Thursday, October 23, 2008

Moth

In the early days, we kept a light on in the bedroom downstairs. It was a zero watt bulb we had originally put in for my grandfather when he used to visit because he needed it to see by when he went to the bathroom. We never took it out, though we never used it again until that time.

I have been first down in the morning for some time now, to make the coffee and school lunch. For as long as that zero watt light was on, my eye was drawn to that room first thing in the morning. That was when I would really wake up: with the shock of knowing that the light signified an absence the room didn't yet feel.

On one of those mornings I noticed a moth on the wall just below the light. It was a huge moth, with a large wingspan and touches of purple in the grey-brown. I went to get a broom in which to catch it and let it out.

The broom was a new one, soft and sizeable. I parted it in the middle and reached for the moth. Holding it close, I thought, 'that was easy!' Near the door, I turned to check that I had indeed caught the moth. I hadn't; it was on another wall, half-hidden by the still-drawn curtains. I shook the broom loose of I don't know what and went back. I drew back all the curtains.

If I gave the moth a light whack, it would fall down stunned and I could pick it up gently, I thought. I swiped; the moth fluttered away. I whacked at it; it flew higher. I climbed on the empty bed and hit the wall where the moth was...had been. Its flight grew more frantic and irregular: it smashed itself against the light, the window; it came at me, swerved away. It looked like a small bat in that half-light.

While it was somewhere in the air, I hit at it repeatedly, blindly, hitting myself in the forearm from time to time with the broom's handle. The moth disintegrated. Moth dust flew in the air and I breathed it in because I was breathing hard now and almost sobbing. I no longer wanted only to gather the moth and deliver it to the morning air. I wanted to destroy it.

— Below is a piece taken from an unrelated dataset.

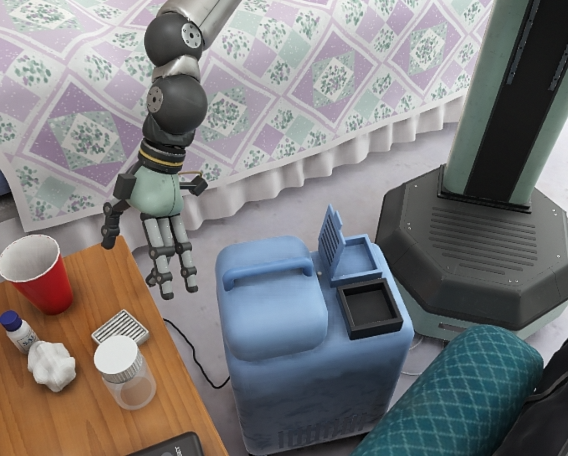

The moth was nowhere. For something that large, that dark that visible against the walls, it had completely disappeared. I turned all the lights on in the bedroom, the dining room and the kitchen. Even in the bathroom. I looked behind every curtain, shook each one. I checked each wall carefully, section by section, as I would look for a pen in the clutter on my desk, certain it was there but I was just not seeing it. Finally, I started to pull chairs away from the wall to check behind them. I knelt to check under the bed.

There it was. At the very centre under the double bed, the moth lay, smaller than it had been. I lay on the cool floor, warm with exertion and watched it as it made a half-circle and lay still. Then I heard it.

I never knew until that moment that moths make sounds. It was a high squeak, but not like that of bandicoots heard in the dark; not like other night sounds. But it was a sound all the same and it came from under that bed.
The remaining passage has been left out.